By now it was well past sundown. It was near enough to the darkness Glenn had been waiting for. “We’ll all go,” he said. “Then we’ll drive down to the store for more refreshments before we head up to Slim and Virginia’s. You can sit up front here with us any time you want,” he said to Terrie.
While Glenn was in the store, Terrie took him up on the invitation. She slipped her shoes off, stuffed them into a suitcase, then climbed over into the front seat. “Hi,” she said to Jimmy.
“Hi.”
“I was getting lonesome back there.”
“Okay, now you’re up here. No more need to feel lonesome.”

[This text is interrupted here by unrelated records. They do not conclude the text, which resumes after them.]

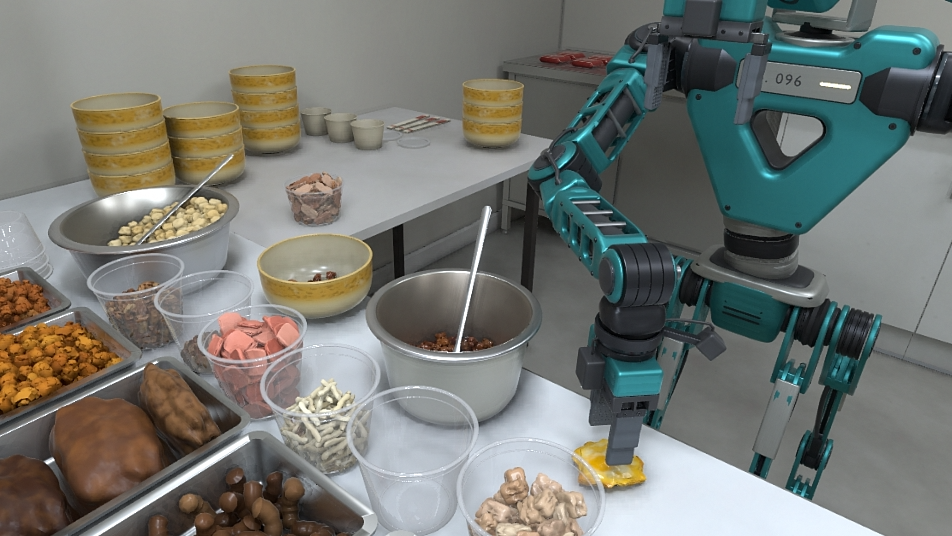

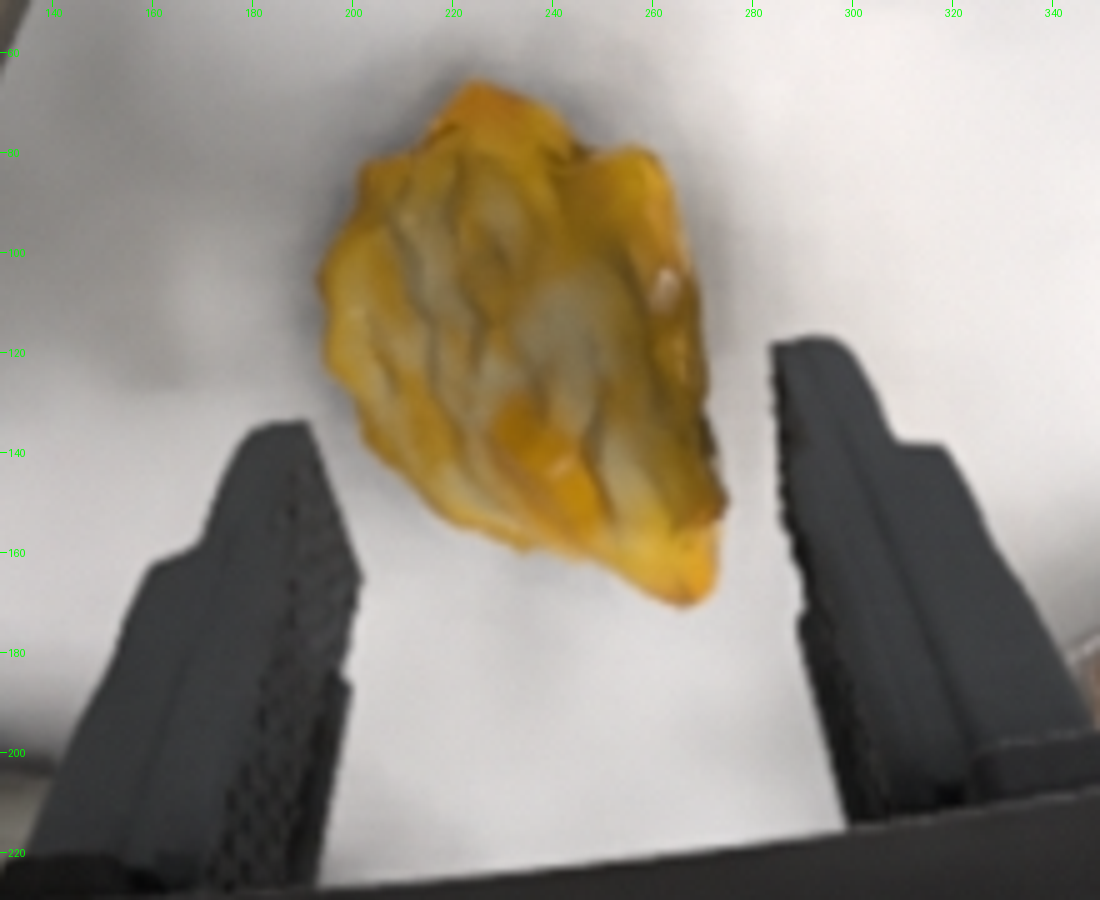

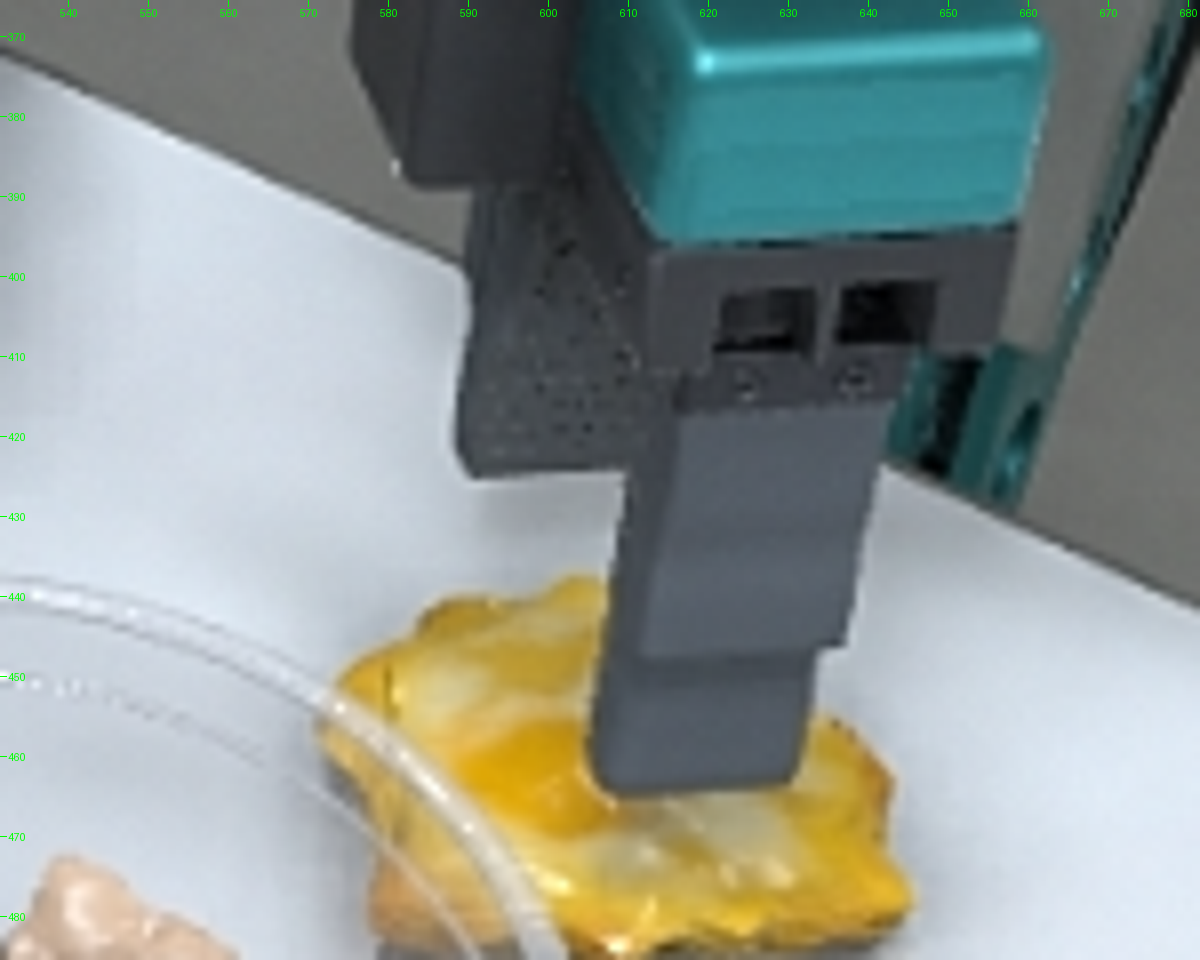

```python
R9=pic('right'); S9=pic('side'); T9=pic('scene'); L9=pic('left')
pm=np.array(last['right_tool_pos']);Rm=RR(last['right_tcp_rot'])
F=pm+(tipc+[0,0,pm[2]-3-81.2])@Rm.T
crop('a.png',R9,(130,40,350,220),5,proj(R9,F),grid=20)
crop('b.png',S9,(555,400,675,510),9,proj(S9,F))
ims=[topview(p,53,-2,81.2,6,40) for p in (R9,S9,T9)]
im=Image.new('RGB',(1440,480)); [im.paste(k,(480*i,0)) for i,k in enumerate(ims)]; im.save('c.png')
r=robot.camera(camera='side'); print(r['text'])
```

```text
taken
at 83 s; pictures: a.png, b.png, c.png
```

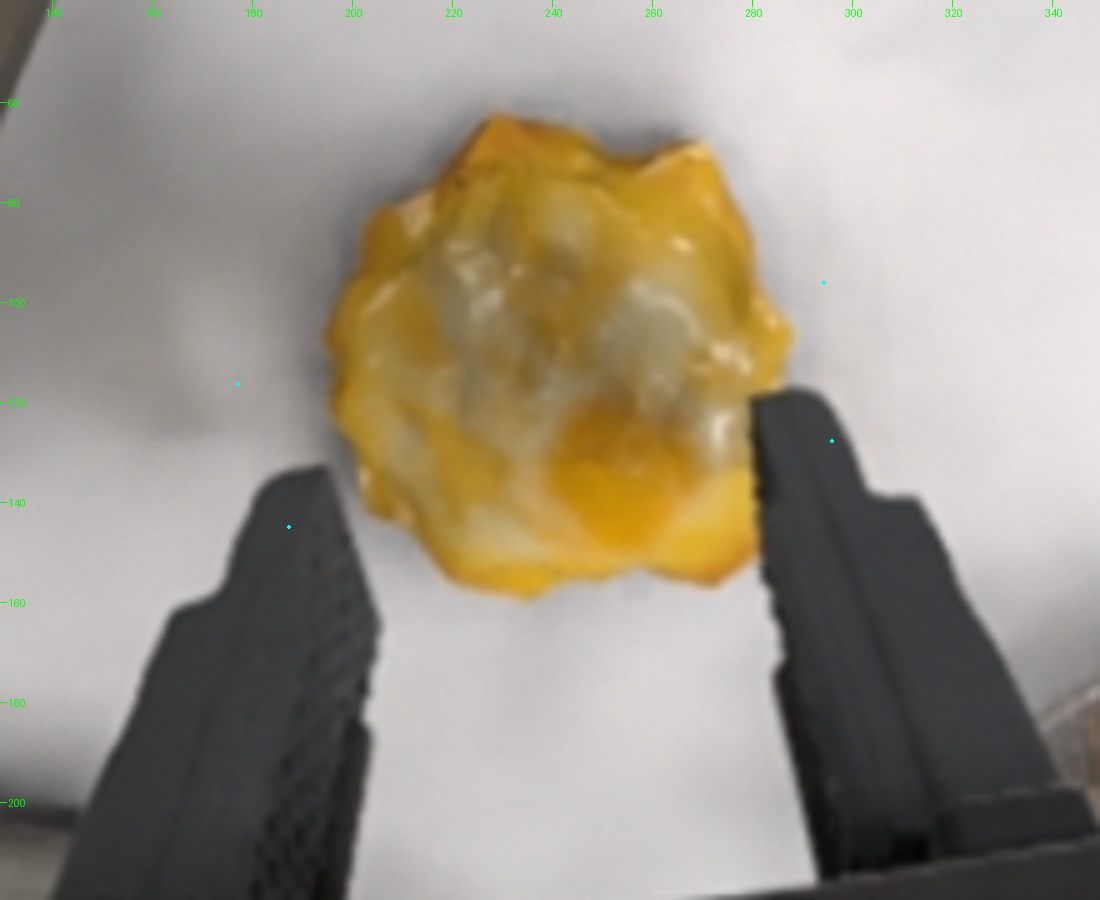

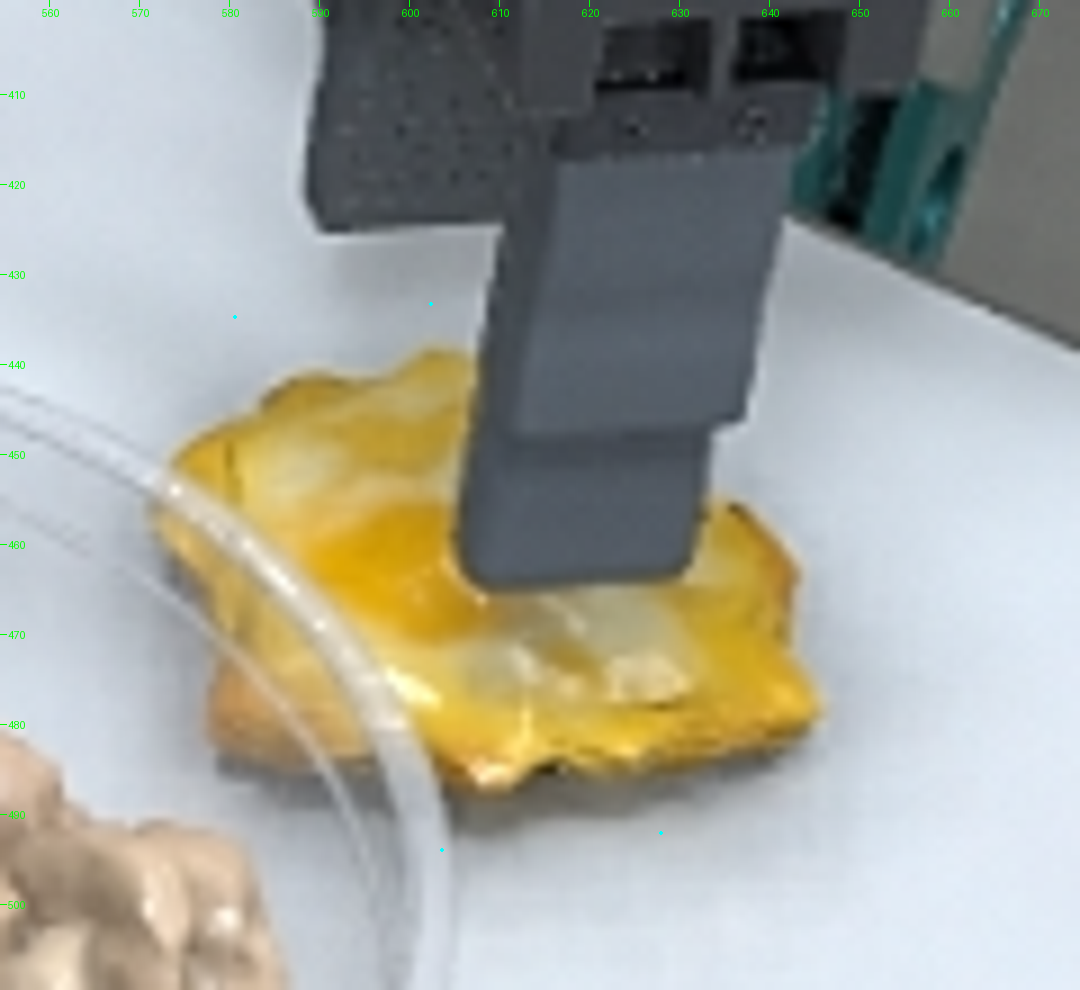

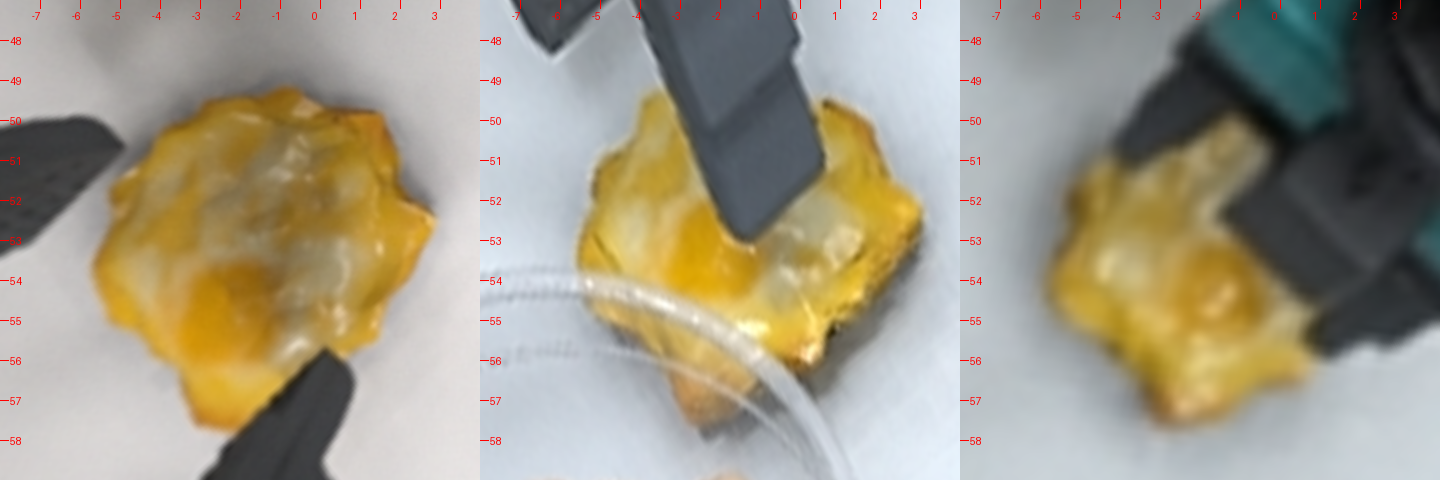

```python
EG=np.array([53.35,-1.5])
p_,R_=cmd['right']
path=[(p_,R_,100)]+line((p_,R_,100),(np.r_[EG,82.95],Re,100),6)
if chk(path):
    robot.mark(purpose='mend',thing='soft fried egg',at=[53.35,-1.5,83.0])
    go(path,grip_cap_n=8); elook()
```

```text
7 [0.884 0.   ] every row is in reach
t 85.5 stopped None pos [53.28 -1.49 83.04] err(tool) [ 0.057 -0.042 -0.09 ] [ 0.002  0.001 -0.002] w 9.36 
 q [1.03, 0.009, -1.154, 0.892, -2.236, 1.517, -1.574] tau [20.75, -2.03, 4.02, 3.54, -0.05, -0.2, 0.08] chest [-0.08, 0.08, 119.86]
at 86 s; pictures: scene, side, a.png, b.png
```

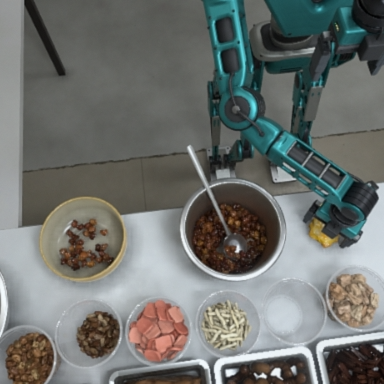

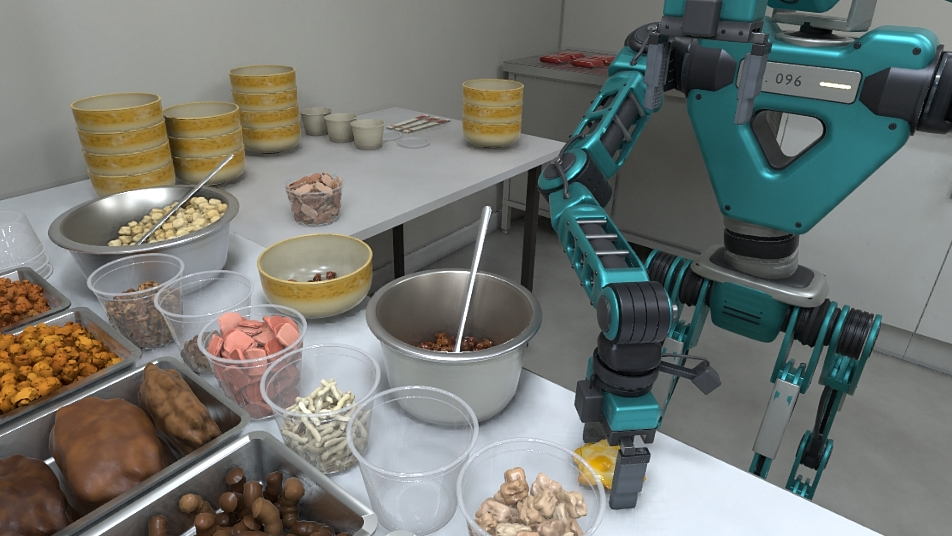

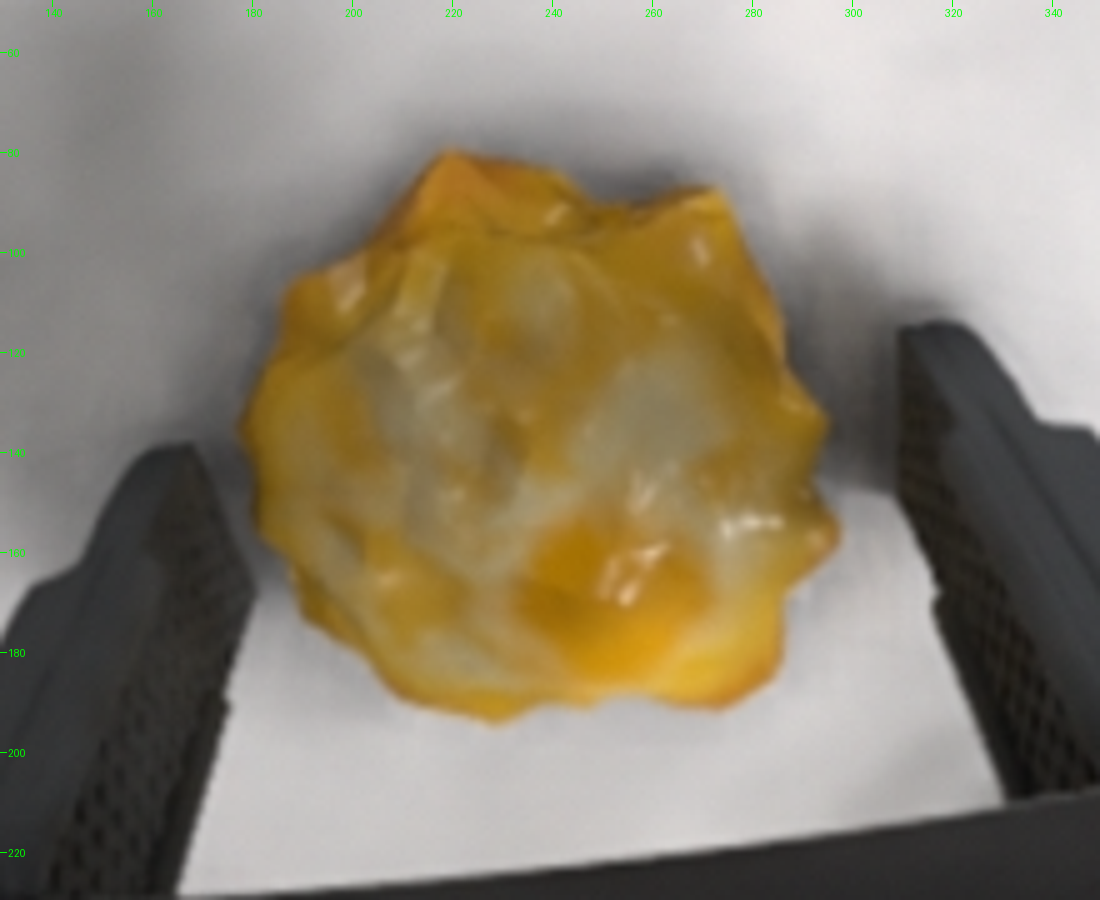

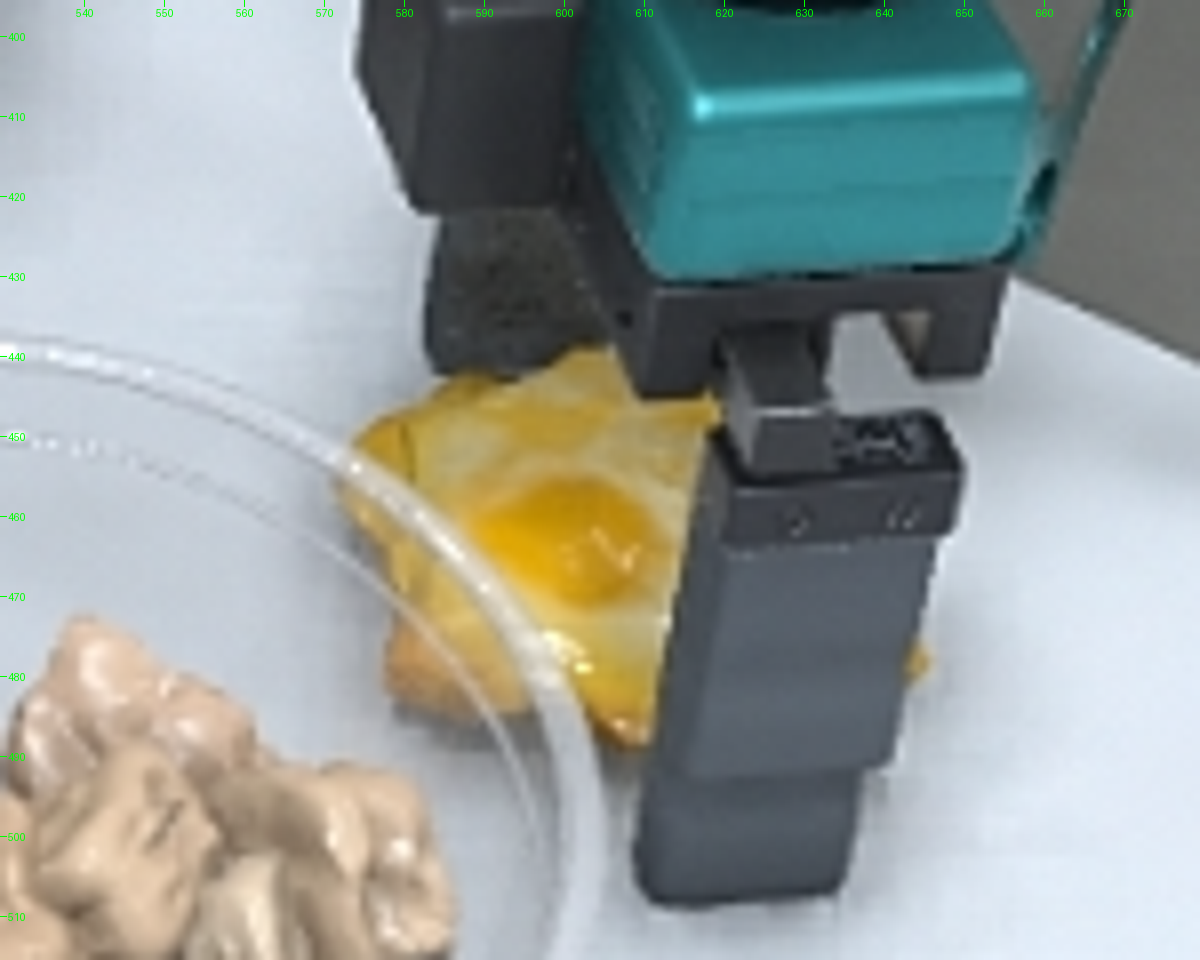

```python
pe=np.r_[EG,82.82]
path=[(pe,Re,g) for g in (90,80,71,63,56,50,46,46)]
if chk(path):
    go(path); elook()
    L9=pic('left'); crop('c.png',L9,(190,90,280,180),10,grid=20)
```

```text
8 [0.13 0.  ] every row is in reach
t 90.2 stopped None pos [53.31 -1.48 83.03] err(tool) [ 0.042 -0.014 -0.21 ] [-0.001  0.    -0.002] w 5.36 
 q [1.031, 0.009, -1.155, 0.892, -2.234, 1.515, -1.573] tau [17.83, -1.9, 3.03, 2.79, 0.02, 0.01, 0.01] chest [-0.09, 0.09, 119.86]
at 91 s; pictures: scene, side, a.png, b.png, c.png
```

Glenn came out of the store with another bottle of wine and two more six-packs. When he saw that Terrie had moved up front, he grinned. The girl was ripe for picking. Ready to satisfy old Jay.
They headed up Dead Indian Mountain, all three riding in the front seat and drinking beer and wine. The night was black. Glenn followed his headlights around sharp curves, driving too fast, causing them to lean hard first one way and then the other.
“Man, slow this mother down,” Jimmy said. “You’re scaring Terrie.”
Glenn laughed and pressed the accelerator. They looked for the wayside park but somehow missed it. Once more he pushed the car too fast on sharp turns.
“Man, you’re gonna wreck this mother,” Jimmy said.
“Piss on you,” Glenn growled.
“Man, don’t talk like that around Terrie.”
“Piss on you, I said, and I’ll say it again. You or nobody else will ever tell me how to drive. Tell you what, I put one dent on this car, I’ll bang my head against a rock. Hand me a beer. Don’t try keepin’ it all to yourself.”
They popped the top on three more cans. Terrie looked frightened by Jay’s antics. “When are we going to get to the ranch?”
Glenn took several side roads, but always came back to Dead Indian Road. Terrie looked so tired she couldn’t keep her eyes open. She lay her head on Jimmy’s shoulder and went to sleep. She looked content. Safe. Secure. When she awoke, her personal hell would begin.